I know what you mean, outings can be tough. Just the other day..Saturday...Tyler had a baseball game, and I had to make 2 errands before the game. Nathan had a meltdown at both places. They were minor meltdowns, but we were still looked at. Then when we went to the game, he spent the whole time "on" me. I was so exhausted that day. We don't have many meltdowns like we used too, and he's getting better to "read"....I know when something is going to set him off, so that's nice!

My eyes welt up with tears alot, especially when we're around other NT children. Even though my older son is NT, it still hurts to watch Nathan struggle. When he was younger, Tyler would "help" him....like at the park, or storytime, or when we were around other kids. Nathan would follow Tyler's lead. He still does this, and he even repeats things that Tyler says...just so that he's saying the right/appropriate thing (I'm guessing!) He wants so desperately to fit in with all the kids. It has helped with his social skills, even though we're still working on it, and probably will for a long time!
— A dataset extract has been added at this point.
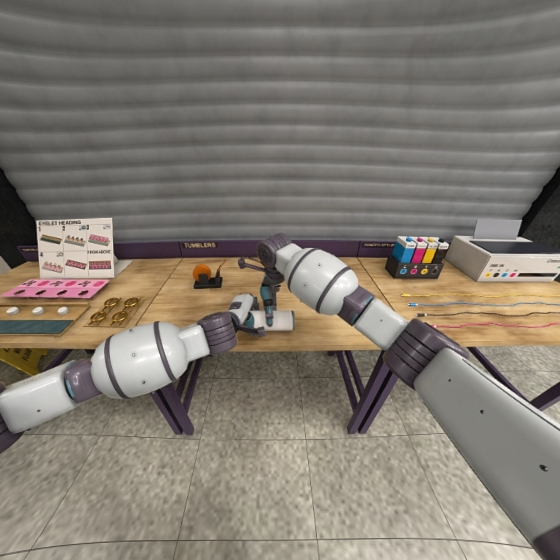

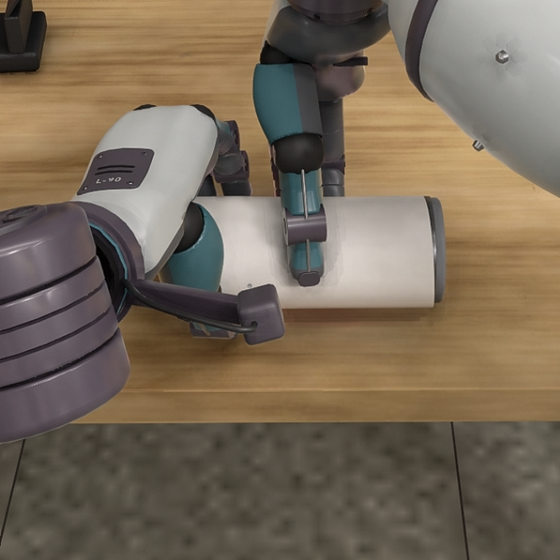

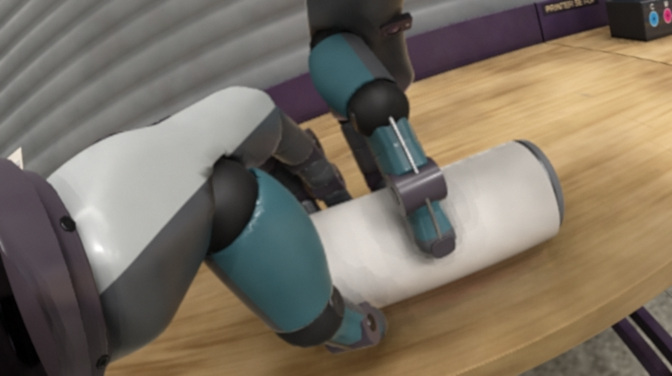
Anyway, I just wanted to let you know that age 3 was still tough for us too! Now that he's 6, we're able to explain things to him so that he can understand. We have to REPEAT ourselves constantly, because he needs things explained in FULL DETAIL....and over and over again!! LOL But it is alot easier than the meltdowns and tantrums.

Good luck with your "re-evaluation"!!

Michelle

Avatar for googolplex
iVillage Member
Registered: 03-31-2003

Hi Melanie,

My AS child is 7, and we used to go to the park all the time between the ages of one and three. Obviously I don't know your DS, but from what you wrote it sounds like the problem, from his point of view, was that you took away the catepillar and tried to get him to shift in socializing mode. I've learned a few things about my own son over the years, and in hindsight, I can think of many times when he was doing some kind of imaginary thing that I didn't realize. If your son is anything like mine, perhaps he had some kind of scenario going on in his head that included that caterpillar.
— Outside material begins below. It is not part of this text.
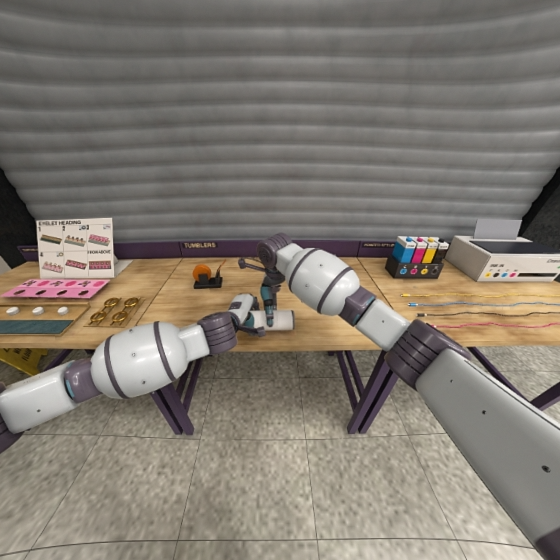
Or, do you thing he is resisting socializing because he's anxious about socializing? Are there too many other kids? Are they doing things that may confuse or irritate your ds? Looking back, I can see many examples of both scenarios in my own ds.

I remember when my ds began having wild freak-outs at what appeared to be some nothing. He was 3, and I was putting him to bed. He wanted me to pretend to put up the side of his "crib". I complied, said a few things, and then leant down to kiss him. He totally lost it. I couldn't figure out why he was screaming bloody murder and was soooo MAD. It turns out I had forgotten to "put the side of the crib down" before kissing him. I had defied some law of his imaginary universe, by leaning through the "bars of the crib".
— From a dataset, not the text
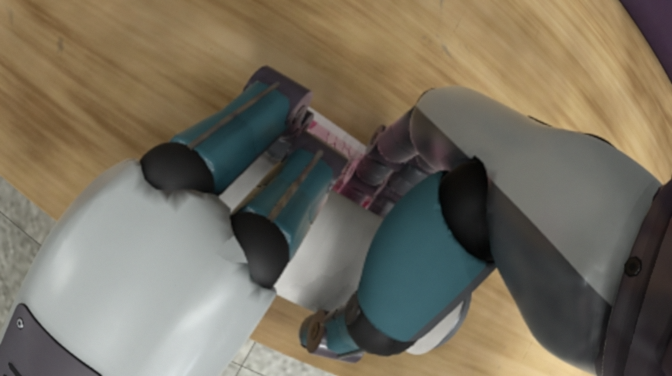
I never got the impression that he was avoiding social interactions until he was 3 or 3.5. Then again, I'm a total introvert, and socializing with anyone but the very closest friends drains me. By about 3, I noticed that he began to refuse to go to the park because there were large groups of preschoolers or day campers who would come and get loud and pushy. I didn't see it as a huge problem, though. I don't like groups of loud, pushy people either. LOL! My kids are like me, we like the occasional one-on-one "playdate" with a very close friend.

Anyway, I think keeping the playdates short and sweet may be a good idea. I think, if I were in your shoes, and needed the park/social time, I'd take him and let him ignore the other kids if he wants. Then again, if you want to teach social skills, my family is probably the last people you want to take advice from. LOL!

And if people really are giving you those looks, then to heck with them. I try to tune out people who clearly don't *get* it.